Coach Nick T. shows how this classic strongman exercise can turn your boring workout into a metabolism-stoking, fat-incinerating machine.
Strength athletes use them. Bodybuilders use them. General exercise enthusiasts use them. But not many think of using farmer’s walks for fat loss. This is a mistake.
If you’re looking for some new challenges guaranteed to accelerate the metabolism for faster fat loss, do these workouts.
To do a farmer’s walk, hold a heavy object – barbell, pair of dumbbells, kettlebells, you name it – and walk a specific distance without ever putting the weight down.
There are a number of ways to carry the weight. The three most commonly used carrying positions are at your sides (suitcase carry), at the shoulders (racked position), and overhead.
Farmer’s walk workouts burn fat and increase metabolic conditioning for three reasons:
- They’re high intensity. These workouts use heavy loads, which force you to work very hard each time you move the weight. High load = high intensity. The higher the intensity, the greater the metabolic impact.
- They involve the entire body. It’s not just about grip strength. You’ll brace your entire core to hold the weight while walking. You’ll use shoulders, traps, arms, and lats. And all that extra weight will be carried by your legs.
- They demand extended repetitive effort. The workouts can each take over 60 seconds to complete. That’s over one minute of high intensity total-body effort. This can accelerate metabolism for up to two days due to the effects of EPOC (Excess Post-Exercise Oxygen Consumption).
They’re called the Four Corners Farmer’s Walks. There are three variations that you can do to accelerate fat loss, test your mettle, and get the conditioning to outlast the competition.
Each workout requires dumbbells. Use 40-pound dumbbells for each exercise.
Place two cones 20-40 yards apart. Stand at one end holding a pair of heavy dumbbells. Don’t put them down until you’ve finished the entire routine.
- Start at one cone and perform 6-8 reps of a bent-over row.
- Walk to the other end and perform 8-10 cleans. Finish holding both dumbbells at your shoulders in the racked position.
- Still holding the dumbbells in the racked position, walk back and do a set of 6-8 dumbbell front squats.
- Return to the other cone, this time performing 6-8 reps of dumbbell overhead presses. On the final rep, hold the dumbbells overhead and walk back to the start. This is one round.

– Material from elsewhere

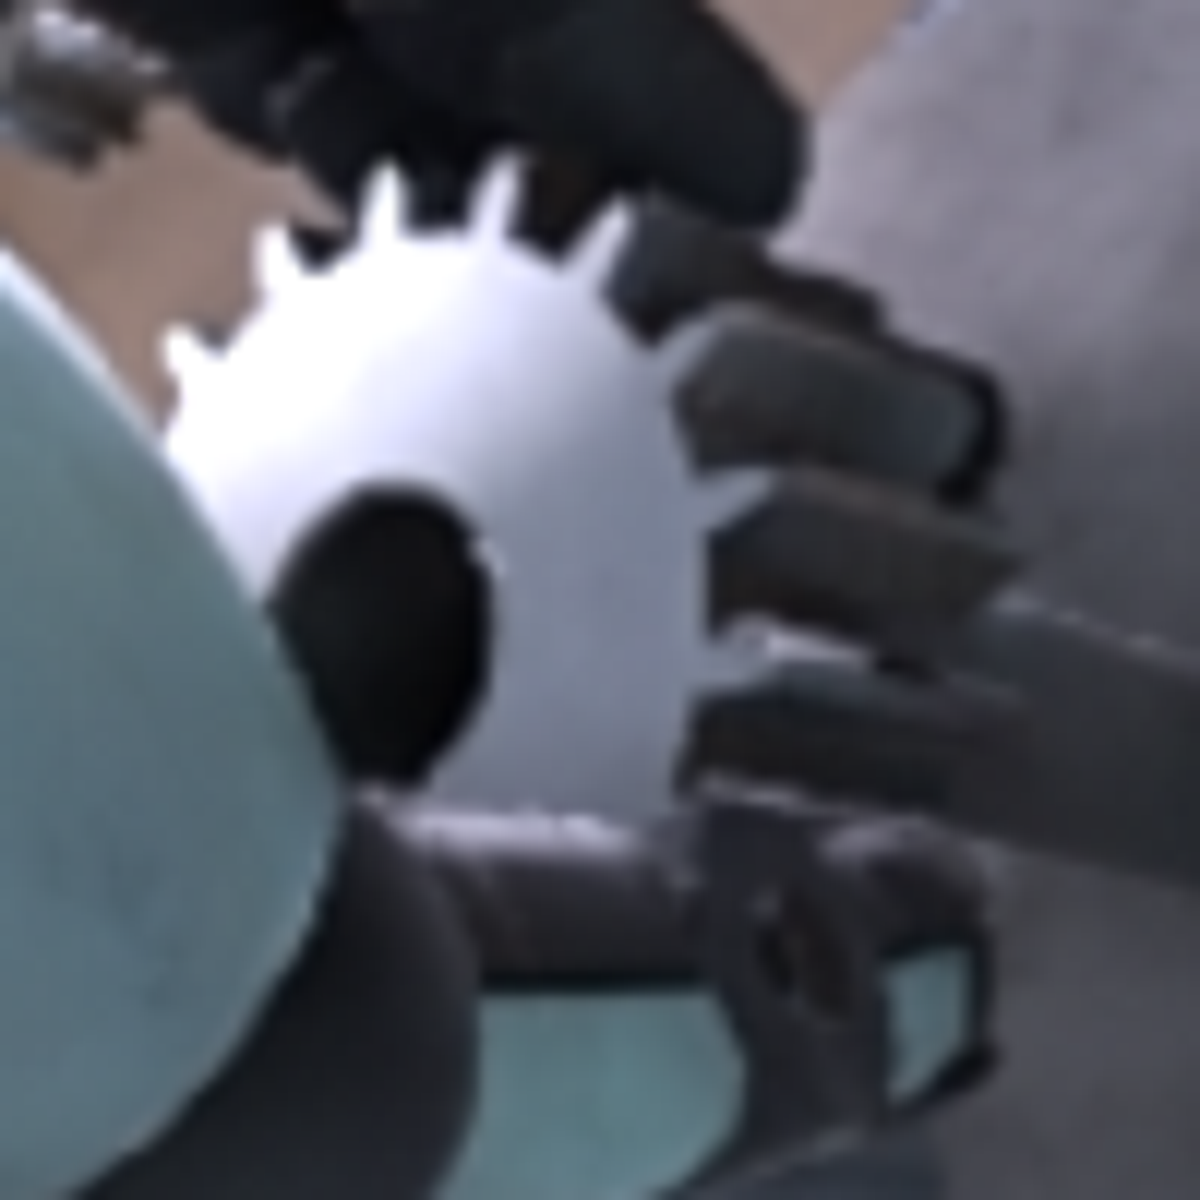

Perform 2-4 rounds, resting 1-3 minutes between sets.
Use a single dumbbell held on one side of your body. Any time you hold a heavy load on one side of the body, it lights up the core muscles to offset the unbalanced load.

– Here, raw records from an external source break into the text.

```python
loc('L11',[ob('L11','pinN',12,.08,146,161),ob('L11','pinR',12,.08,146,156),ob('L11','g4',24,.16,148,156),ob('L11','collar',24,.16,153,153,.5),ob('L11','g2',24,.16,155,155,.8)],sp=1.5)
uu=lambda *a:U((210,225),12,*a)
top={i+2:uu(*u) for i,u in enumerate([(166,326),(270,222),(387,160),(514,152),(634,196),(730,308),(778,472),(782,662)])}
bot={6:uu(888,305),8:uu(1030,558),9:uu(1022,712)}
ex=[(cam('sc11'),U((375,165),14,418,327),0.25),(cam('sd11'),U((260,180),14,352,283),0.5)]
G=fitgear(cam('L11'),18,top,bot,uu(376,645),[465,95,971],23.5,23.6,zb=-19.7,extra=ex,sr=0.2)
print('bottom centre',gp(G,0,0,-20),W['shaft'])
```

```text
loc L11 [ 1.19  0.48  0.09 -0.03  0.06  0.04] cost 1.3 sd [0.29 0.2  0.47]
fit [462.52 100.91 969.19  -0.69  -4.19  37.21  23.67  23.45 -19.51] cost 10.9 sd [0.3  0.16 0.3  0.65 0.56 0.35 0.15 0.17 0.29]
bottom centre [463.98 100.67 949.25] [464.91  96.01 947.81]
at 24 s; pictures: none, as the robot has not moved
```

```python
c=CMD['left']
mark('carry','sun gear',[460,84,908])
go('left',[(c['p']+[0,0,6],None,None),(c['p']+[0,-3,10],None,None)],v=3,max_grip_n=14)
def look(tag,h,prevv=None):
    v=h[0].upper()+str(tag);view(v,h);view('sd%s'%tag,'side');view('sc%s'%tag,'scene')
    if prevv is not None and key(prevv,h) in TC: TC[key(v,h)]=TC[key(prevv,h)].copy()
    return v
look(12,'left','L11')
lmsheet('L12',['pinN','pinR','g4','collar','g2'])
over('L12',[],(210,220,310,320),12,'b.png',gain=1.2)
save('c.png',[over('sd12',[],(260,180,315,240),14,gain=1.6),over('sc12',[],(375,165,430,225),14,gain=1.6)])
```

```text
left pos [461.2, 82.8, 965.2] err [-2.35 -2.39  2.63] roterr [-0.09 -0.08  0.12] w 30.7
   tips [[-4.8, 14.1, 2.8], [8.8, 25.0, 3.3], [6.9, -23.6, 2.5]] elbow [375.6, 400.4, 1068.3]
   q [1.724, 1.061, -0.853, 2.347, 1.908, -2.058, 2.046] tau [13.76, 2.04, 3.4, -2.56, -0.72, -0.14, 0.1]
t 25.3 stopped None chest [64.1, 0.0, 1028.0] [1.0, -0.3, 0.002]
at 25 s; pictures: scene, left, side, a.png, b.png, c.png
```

Perform this workout in the same fashion as workout #1.
- Holding the dumbbell in your right hand, perform 10-12 single leg Romanian deadlifts standing on your left leg. Then walk to the other cone.
- Perform 10-12 single-arm bent over rows with your right arm. Walk to the other cone.
- Holding the dumbbell in the single-arm racked position, perform 10-12 reverse lunges, stepping back with your right leg. Return to the other cone keeping the dumbbell in the racked position.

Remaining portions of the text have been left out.